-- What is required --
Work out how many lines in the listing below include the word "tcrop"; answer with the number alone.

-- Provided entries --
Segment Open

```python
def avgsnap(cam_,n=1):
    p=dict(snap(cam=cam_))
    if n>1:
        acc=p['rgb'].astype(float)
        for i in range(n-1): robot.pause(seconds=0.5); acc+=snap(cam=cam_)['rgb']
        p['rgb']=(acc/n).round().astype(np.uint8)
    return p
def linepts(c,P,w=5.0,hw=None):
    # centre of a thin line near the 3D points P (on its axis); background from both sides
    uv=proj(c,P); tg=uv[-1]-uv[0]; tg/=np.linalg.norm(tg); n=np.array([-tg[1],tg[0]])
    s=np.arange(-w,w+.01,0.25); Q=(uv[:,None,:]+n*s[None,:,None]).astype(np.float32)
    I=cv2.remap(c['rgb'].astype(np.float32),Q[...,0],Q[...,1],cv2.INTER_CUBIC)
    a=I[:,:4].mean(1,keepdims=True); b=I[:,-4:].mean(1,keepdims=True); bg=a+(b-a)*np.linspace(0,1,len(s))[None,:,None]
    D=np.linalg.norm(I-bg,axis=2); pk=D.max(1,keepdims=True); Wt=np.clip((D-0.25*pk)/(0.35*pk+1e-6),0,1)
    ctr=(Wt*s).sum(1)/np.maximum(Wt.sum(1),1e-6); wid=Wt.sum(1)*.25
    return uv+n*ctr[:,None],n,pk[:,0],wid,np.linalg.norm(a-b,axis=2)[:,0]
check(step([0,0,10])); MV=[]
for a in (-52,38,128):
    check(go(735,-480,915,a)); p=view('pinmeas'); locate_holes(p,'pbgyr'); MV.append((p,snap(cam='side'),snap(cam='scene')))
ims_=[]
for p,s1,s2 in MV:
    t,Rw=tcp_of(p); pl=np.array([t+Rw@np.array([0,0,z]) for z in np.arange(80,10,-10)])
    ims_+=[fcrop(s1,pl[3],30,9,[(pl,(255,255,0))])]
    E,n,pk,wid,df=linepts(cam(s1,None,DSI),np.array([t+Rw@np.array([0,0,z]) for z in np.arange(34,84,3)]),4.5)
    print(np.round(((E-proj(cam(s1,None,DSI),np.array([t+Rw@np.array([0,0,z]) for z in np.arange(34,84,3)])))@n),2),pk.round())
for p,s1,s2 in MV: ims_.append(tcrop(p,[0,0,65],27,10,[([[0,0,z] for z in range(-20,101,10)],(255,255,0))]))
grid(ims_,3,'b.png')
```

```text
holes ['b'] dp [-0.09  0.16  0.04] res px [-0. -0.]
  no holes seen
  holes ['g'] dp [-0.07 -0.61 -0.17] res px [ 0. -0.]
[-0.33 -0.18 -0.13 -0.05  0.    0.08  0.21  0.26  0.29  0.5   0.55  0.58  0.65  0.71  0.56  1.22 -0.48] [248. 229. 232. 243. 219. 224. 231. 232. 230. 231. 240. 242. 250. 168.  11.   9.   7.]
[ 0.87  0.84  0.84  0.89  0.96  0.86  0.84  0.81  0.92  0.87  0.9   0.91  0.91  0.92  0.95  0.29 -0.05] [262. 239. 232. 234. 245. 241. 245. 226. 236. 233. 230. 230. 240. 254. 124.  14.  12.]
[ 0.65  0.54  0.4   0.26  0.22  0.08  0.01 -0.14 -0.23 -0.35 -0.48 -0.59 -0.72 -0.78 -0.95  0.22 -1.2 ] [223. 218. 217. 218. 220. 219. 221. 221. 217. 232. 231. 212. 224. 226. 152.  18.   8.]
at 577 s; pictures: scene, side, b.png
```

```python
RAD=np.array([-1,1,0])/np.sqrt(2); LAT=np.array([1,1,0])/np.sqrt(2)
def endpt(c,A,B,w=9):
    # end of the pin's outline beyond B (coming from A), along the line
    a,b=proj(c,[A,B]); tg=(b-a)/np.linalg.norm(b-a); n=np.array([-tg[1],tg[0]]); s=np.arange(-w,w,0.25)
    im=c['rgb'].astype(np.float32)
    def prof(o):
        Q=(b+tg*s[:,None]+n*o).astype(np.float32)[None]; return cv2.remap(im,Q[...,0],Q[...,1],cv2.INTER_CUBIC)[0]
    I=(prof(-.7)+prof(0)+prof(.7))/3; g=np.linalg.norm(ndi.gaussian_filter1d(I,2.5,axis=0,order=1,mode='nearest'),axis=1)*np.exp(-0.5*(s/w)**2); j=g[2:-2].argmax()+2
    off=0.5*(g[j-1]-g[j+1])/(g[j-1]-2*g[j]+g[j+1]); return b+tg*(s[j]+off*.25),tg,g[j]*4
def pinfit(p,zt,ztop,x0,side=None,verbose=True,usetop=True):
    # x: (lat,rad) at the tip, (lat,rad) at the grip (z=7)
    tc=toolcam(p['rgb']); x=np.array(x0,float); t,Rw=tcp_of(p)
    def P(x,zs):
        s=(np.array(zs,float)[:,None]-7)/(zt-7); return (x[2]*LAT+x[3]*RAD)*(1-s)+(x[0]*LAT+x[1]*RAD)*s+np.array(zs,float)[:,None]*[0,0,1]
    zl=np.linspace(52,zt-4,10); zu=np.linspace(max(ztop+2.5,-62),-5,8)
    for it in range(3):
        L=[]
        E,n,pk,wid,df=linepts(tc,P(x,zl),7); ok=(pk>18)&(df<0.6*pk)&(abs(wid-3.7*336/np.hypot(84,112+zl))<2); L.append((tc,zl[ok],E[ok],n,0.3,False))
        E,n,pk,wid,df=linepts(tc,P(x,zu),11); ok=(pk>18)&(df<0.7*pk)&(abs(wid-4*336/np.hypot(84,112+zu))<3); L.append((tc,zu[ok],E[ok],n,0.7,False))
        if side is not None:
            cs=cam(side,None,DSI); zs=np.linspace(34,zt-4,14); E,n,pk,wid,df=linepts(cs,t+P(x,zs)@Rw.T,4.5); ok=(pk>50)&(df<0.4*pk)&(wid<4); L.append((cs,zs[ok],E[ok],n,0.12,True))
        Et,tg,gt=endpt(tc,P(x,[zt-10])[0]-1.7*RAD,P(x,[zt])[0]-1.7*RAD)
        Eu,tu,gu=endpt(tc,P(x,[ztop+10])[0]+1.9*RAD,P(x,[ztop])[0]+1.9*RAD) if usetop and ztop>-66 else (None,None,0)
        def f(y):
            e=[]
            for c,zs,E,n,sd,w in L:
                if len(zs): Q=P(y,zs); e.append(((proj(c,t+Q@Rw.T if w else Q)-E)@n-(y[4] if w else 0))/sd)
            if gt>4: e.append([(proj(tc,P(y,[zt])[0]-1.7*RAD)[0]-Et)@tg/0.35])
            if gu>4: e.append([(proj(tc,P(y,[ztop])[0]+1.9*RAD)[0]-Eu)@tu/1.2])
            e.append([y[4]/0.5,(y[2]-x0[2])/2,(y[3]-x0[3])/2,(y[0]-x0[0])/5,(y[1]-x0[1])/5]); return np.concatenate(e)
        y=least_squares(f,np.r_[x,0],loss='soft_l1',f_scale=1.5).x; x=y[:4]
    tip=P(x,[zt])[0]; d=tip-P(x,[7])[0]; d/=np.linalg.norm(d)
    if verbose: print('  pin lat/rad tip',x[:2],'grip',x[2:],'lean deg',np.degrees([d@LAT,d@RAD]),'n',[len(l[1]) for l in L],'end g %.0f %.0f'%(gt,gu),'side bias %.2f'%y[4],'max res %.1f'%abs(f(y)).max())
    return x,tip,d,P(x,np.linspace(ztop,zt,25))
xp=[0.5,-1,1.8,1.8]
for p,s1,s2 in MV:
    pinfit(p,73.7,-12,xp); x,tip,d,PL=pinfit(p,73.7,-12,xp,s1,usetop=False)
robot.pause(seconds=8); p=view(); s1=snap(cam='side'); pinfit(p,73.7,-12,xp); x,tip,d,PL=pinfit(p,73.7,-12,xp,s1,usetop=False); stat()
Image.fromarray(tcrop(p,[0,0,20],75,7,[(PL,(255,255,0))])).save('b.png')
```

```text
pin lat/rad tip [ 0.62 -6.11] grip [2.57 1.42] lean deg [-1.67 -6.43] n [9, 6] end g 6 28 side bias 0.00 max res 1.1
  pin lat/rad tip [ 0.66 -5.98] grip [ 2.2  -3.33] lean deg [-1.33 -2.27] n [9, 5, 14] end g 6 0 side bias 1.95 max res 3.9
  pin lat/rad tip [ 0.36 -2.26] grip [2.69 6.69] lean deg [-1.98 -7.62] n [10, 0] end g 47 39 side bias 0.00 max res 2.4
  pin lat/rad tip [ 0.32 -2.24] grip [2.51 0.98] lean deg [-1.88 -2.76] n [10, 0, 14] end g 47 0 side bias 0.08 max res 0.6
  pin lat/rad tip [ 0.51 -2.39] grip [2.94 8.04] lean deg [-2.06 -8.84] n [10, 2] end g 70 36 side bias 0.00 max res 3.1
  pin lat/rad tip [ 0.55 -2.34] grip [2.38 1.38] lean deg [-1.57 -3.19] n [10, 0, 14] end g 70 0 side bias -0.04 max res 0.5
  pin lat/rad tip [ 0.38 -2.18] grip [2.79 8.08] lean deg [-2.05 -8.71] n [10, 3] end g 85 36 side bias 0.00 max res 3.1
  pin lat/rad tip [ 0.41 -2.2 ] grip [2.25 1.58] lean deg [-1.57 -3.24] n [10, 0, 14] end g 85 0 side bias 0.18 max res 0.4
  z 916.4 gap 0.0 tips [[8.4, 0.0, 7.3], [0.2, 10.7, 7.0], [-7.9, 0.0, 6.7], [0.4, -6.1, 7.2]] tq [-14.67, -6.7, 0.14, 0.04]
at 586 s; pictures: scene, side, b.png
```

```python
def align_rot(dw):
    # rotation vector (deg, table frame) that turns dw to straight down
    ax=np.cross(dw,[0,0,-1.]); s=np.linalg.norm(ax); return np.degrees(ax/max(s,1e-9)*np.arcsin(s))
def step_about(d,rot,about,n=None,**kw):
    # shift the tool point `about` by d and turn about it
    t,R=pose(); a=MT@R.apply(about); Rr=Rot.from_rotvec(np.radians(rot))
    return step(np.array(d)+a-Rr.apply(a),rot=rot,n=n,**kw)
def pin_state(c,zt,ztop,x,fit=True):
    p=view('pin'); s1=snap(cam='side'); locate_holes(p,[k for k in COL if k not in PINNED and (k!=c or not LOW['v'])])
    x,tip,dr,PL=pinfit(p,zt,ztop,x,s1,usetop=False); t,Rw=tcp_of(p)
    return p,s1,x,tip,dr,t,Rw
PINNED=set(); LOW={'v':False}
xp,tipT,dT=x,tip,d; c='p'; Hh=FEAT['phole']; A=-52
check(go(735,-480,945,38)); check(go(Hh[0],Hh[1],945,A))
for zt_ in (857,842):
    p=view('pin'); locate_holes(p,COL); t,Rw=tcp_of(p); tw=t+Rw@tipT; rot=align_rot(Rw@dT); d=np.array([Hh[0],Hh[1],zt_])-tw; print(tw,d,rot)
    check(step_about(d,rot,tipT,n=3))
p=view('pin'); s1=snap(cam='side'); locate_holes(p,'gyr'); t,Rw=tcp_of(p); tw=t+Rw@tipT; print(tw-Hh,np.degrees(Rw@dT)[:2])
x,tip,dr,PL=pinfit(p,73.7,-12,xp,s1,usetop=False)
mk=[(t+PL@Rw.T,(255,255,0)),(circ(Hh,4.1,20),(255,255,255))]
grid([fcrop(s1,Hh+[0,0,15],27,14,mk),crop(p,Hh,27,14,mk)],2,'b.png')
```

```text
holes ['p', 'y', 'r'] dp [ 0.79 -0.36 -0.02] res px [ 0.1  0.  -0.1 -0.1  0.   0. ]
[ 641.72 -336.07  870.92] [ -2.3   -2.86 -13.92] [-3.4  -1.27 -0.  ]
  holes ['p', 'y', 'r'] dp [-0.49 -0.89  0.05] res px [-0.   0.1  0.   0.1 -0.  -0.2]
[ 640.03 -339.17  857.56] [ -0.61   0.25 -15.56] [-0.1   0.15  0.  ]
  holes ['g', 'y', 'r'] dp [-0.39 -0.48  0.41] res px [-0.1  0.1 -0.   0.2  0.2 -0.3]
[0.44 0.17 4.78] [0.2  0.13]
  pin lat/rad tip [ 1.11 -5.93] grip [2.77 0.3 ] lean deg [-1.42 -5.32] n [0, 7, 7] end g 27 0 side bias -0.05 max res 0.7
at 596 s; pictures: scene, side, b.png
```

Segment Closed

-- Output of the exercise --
2